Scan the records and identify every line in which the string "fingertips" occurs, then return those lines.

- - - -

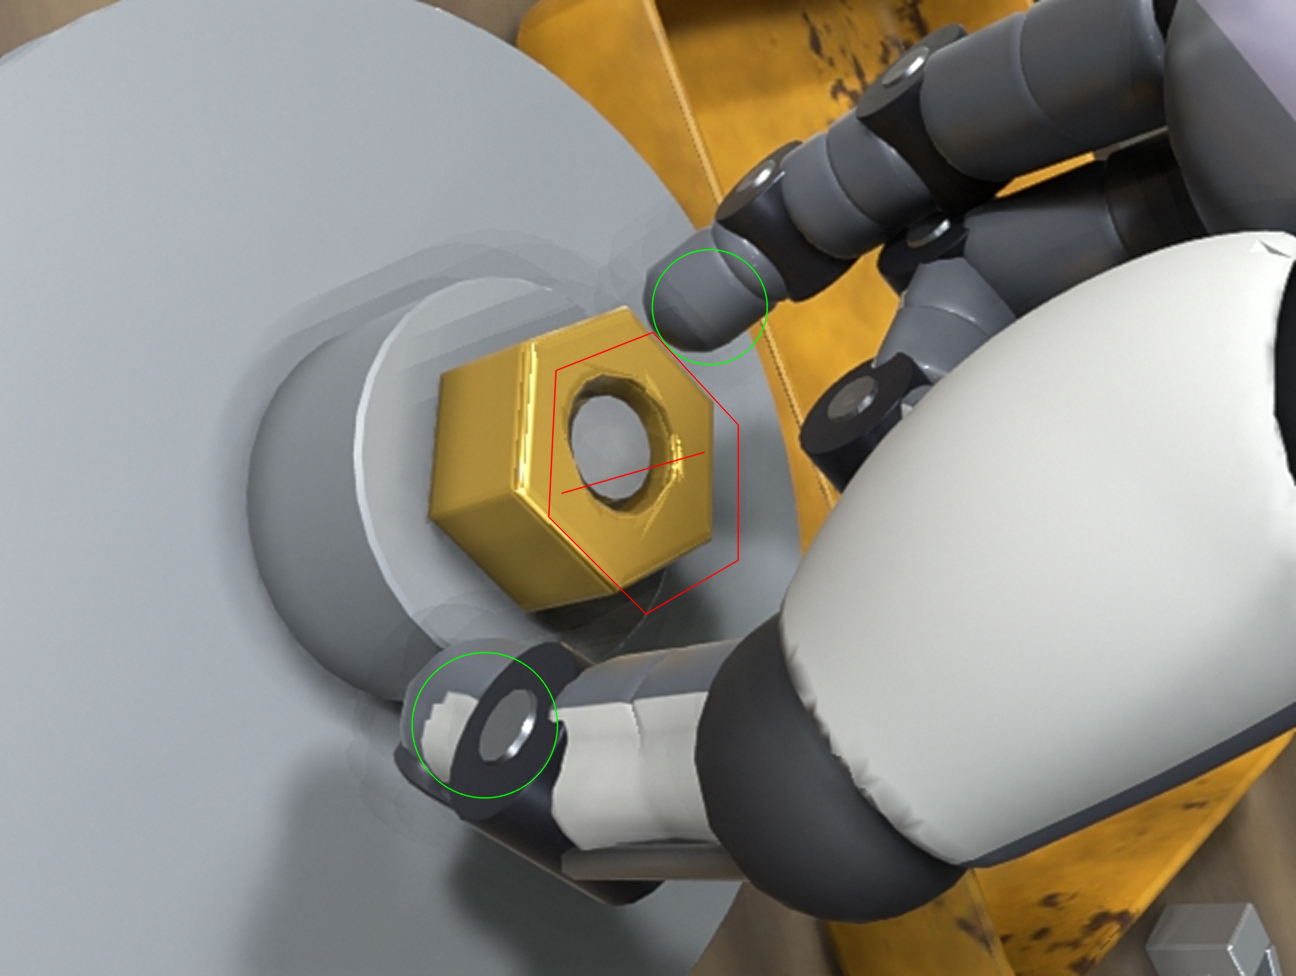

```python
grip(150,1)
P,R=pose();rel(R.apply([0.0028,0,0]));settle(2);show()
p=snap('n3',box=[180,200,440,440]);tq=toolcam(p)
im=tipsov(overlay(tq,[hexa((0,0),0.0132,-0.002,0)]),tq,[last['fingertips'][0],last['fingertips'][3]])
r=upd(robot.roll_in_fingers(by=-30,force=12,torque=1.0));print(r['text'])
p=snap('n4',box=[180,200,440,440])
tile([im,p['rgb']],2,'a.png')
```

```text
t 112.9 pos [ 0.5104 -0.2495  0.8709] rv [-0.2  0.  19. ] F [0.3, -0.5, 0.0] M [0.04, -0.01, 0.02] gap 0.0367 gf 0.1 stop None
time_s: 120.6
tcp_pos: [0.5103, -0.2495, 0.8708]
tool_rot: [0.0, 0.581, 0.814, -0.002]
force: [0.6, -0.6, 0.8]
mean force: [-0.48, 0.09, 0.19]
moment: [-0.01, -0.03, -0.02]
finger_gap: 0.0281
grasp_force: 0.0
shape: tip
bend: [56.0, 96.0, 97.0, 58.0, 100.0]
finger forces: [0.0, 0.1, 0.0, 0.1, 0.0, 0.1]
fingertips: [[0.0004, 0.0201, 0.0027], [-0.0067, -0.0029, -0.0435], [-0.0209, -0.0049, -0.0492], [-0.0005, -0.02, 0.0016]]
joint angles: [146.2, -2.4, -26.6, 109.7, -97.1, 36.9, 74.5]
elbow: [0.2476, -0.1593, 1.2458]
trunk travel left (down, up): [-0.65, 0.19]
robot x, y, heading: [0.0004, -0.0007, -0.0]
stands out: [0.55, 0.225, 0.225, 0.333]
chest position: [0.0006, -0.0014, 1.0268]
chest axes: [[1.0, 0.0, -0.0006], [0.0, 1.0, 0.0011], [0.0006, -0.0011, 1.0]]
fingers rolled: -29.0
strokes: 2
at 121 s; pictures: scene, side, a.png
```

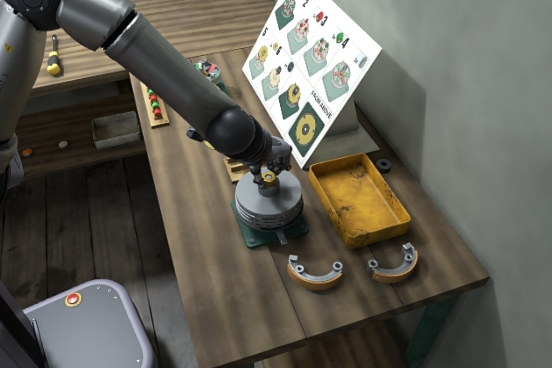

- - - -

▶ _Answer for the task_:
im=tipsov(overlay(tq,[hexa((0,0),0.0132,-0.002,0)]),tq,[last['fingertips'][0],last['fingertips'][3]])
fingertips: [[0.0004, 0.0201, 0.0027], [-0.0067, -0.0029, -0.0435], [-0.0209, -0.0049, -0.0492], [-0.0005, -0.02, 0.0016]]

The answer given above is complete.